Determination of FSH hormone levels

The levels of FSH in serum obtained from the experimental and control rabbits was determined by radioimmunoassay. The assay kit was purchased from the Northern Institute of Biotechnology. The range of the standard curve was adjusted to be consistent with the range of normal animal hormone levels, as recommended by the manufacturer.

Statistical analysis

Results are expressed as mean ± standard deviation. Data were analyzed by one-way analysis of variance (ANOVA) with Duncan’s Multiple Range test used for pairwise comparisons. All calculations were performed with the SAS 9.2 software (SAS Inst., Cary, North Carolina, USA). Values were considered significantly different at P < 0.05.

Availability of data and materials

The raw data has been submitted to the National Center for Biotechnology Information (NCBI) Sequence Read Archive (SRA), and the accession number is KP-113678.1.


Cloning of the Ye Mule Aries sheep INHα gene coding region and construction of recombinant plasmid

Total RNA extracted from the ovary tissue of Ye Mule Aries sheep (absorbance of A260/A280, 1.9) was subjected to agarose gel electrophoresis. Two bands corresponding to the 18S and 28S rRNA were clearly visible (Fig. 1A), indicating that no degradation occurred in the extraction process. Total RNA from the ovary tissue of Ye Mule Aries sheep was reverse transcribed and amplified by PCR using Oligo dT primers. The obtained product was subjected to agarose gel electrophoresis and yielded a specific band corresponding to the length of 1,109 bp (Fig. 1B), which was preliminarily identified as the Ye Mule Aries sheep INH α subunit coding region. Subsequently, the product was incorporated into the PMD18-T vector and transformed into E. coli DH5a competent cells. The identity of the cloned gene (KP-113678.1) was confirmed by PCR, restriction enzyme digestion, and sequencing.

Cloning and verification of objective Gene INHα.

Figure 1: Cloning and verification of objective Gene INHα.

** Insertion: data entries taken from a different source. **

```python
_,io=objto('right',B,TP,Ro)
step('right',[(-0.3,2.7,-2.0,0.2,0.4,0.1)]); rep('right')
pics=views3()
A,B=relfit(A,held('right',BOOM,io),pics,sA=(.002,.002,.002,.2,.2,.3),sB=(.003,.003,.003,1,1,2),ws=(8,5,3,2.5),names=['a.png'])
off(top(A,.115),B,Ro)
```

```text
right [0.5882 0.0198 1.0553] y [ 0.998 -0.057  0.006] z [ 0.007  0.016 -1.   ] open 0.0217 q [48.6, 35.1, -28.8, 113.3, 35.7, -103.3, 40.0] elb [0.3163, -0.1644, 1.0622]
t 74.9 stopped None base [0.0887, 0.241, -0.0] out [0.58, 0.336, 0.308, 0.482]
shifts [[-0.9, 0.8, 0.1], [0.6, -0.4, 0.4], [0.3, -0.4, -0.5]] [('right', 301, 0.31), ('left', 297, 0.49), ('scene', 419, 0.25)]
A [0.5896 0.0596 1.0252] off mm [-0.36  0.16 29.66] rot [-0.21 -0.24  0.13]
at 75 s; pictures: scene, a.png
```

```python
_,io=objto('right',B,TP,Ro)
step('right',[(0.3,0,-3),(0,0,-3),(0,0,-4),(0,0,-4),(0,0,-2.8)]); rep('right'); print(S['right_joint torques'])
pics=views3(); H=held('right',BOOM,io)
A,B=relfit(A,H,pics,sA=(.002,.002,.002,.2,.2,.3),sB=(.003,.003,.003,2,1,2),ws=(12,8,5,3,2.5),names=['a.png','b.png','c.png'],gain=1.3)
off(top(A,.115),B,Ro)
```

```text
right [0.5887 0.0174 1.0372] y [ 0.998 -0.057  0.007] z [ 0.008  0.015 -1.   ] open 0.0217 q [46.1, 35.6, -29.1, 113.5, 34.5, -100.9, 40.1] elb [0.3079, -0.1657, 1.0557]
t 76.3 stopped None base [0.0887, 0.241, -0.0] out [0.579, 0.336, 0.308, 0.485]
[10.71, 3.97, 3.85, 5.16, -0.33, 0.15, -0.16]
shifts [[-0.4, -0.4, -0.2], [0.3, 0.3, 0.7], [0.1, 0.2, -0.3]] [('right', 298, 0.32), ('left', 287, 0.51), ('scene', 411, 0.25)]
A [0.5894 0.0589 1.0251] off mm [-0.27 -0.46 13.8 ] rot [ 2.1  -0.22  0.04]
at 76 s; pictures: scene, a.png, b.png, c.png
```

(A) Agarose electrophoresis of total RNA;1.2.3. The total RNA were Ye Mule Aries sheep ovarian tissue. Two ribosomal RNA bands of 18S and 28S were clearly visible indicating that the RNA of Ye Mule Aries sheep ovarian tissue no degradation occurred in the extraction process. (B) PCR product of INHα subunit gene in Ye Mule Aries sheep; M, DL5000 DNA Marker; 1and 2 The amplification product of INHα gene. (C) Enzyme digestion identification of recombinant plasmid PEGFP-INHα; M,DL5000 DNA Marker; 1 and 2 pEGFP-INHα double enzyme digestion products. The eukaryotic expression vector pEGFP-INHα was verified by PCR and enzyme digestion. (D) Identification of recombinant plasmid expression in cells; M: DL5000 DNA Marker; 1. pEGFP-N1 in BHK cells expressed; 2. pEGFP-INHα in BHK cells; 3. No BHK cell transfection expressed. RT-PCR proved that the constructed vector was successfully transfected into BHK cells.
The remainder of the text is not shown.